Spent a fruitless half an hour searching and re-searching the remaining bits for the lower steering column support bracket, only to find that ours does not have one, as a single piece unlike that shown in the manual I guess it doesn't need one.

That said have failed to get the lower steering column to fit on the splines at each end despite loosening the steering rack.

Monday, June 19, 2006

Rear Brake Hoses Fitted

Nothing's ever as easy as it looks...mainly because the manual sucks. Fitting the rear brake hoses should be an easy job involving a couple of washers and doing up a couple of nuts tight enough, but not too tight.

In fact with the golf calipers supplied the manual tells you to move the bleed nipple (err no that only applies to the Sierra calipers you used to use WF), neglects to mention that you need a couple of convertor widgets,

Result being a five minute job becomes a 45 minute one, involving research on the Internet. Thanks to Nikpro for having such good pictures on his site.

Struggling with many other things too, particularly the Smiths speedo transducer, Mark at WF has sent me some photos of how to fit on to the front of car but (a) don't seem to have been supplied the bracket (b) the wiring loom doesn't seem to be right for the connections....another email to WF tomorrow...

Here is what came with the instruments for the speedo transducer...

Sunday, June 18, 2006

Exhaust and Vents

Saturday was spent in boiler suits, gloves, masks and googles despite the fact that it was 36 degrees outside. This was in an attempt to cut out the three demister vents on the scuttle. There was steady improvement in the method of cutting. First we tried to keep clamp some wood to keep the three (taped together) hacksaw blades going in a straight line. Unfortunately this didn't work very well cause the wood was clamped higher then where we were cutting and it was difficult to clamp it in an entirely straight line. Then in our second and third attempt we used masking tape to as an edge to follow. This in the end didn't work to badly.

We also decided to fit part of the exhast so we cold make a template for the body. Our car is now kitted out in some cardboard, masking taped onto the chasis. This is currently going to reside there until we mark out the body as to where we need to cut it out.

We used a hole saw top cut out a section at the bottom of the scuttle so it will not foul the upper steering column, seemed to go ok.

We also filled the hydraulic clutch reservoir and had a go at bleeding it, don't know if this worked or not! But anyway it's full of fluid, the bleed nipple is conveniently situated underneath the gearbox.

Apologies to Martin for not adding to the blog recently, and thanks to him for his nice comments.

Friday, June 16, 2006

A/S Levels finished, back is better!

It seems like weeks since we have done any work, and in fact there has probably only been a total of about 15 man woman hours in the last 2 and a half months.

Tim did his back in and working on the car was not really an option, Chrissy had A/S level exams which are now over, so we are back...

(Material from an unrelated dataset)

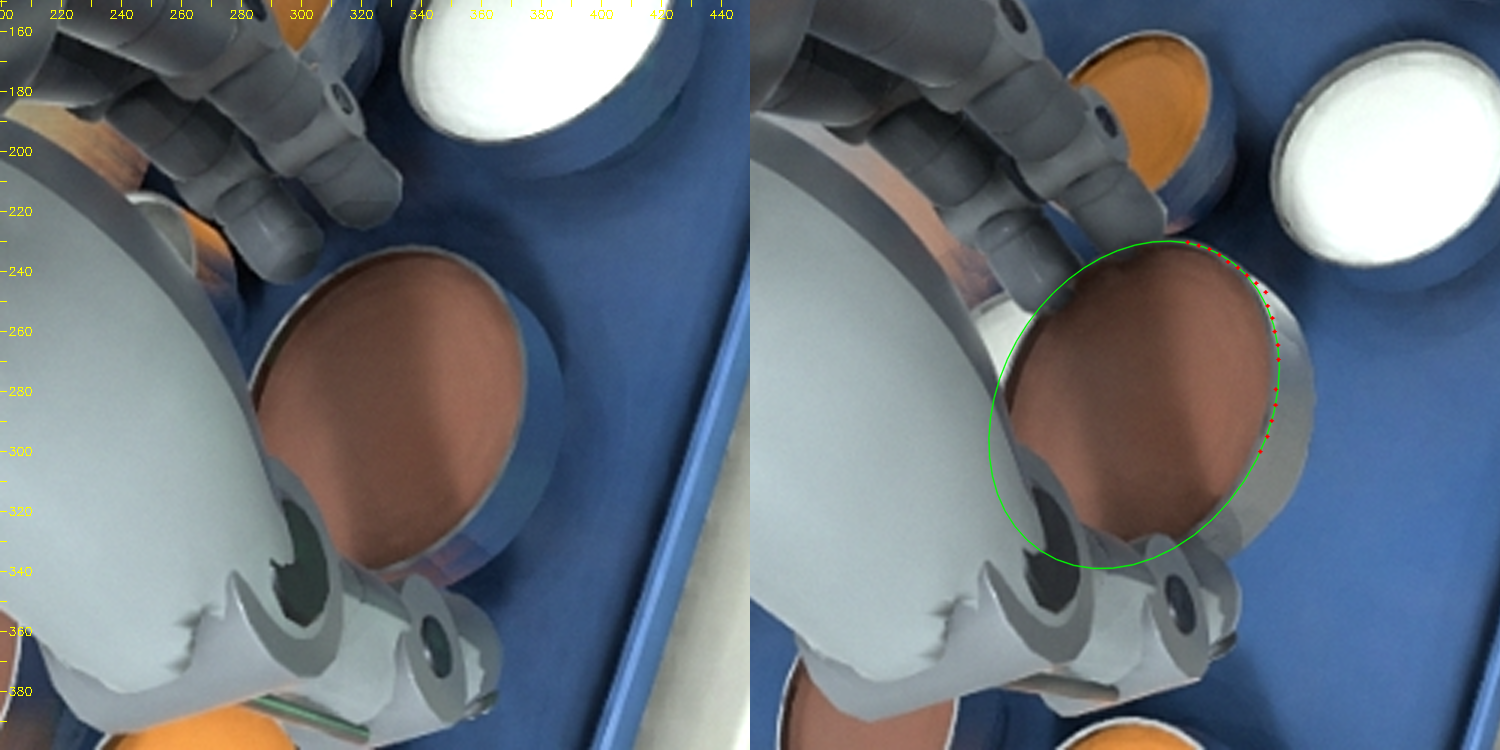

Over the intervening period we have done various bits and bobs including fitting the radiator for the fifth time having solved the problem of the radiator overflow...a different tap worked.

Here you can see Chrissy refitting it.

We have also finally fitted the throttle stop bolt. I found it needed to be 75mm in length, and that

the 65mm one sent by Westfield would never work. I bought some 100mm ones from ebay and cut them down to get the right size, it's really hard to measure accurately in there so I just did a couple until I got the right size....

We have also mounted the ecu, relays and the monitor cable on to the ecu plate and fitted that to the can see that work in progress on the photo below.

Then Tim got fed up with never finding any of the growing collection of tools in the garage, so while Chrissy was taking her exams (given we have an agreement that we are building the car together) Tim felt old age coming on and was compelled to put up some wall boards for mounting many of the tools sad is that!